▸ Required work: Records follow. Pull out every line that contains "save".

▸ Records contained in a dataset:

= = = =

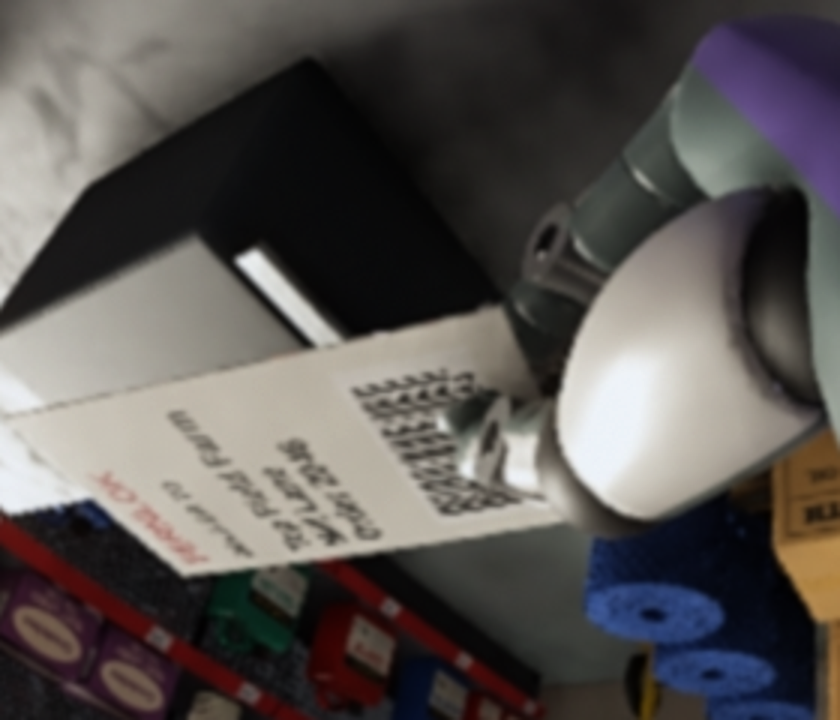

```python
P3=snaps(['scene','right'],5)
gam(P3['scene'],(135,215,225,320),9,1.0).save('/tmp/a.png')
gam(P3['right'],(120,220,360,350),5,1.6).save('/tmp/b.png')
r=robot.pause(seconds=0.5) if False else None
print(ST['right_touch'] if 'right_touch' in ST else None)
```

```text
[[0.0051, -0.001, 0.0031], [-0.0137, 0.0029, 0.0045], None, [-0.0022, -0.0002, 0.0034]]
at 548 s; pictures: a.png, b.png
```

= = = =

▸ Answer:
gam(P3['scene'],(135,215,225,320),9,1.0).save('/tmp/a.png')
gam(P3['right'],(120,220,360,350),5,1.6).save('/tmp/b.png')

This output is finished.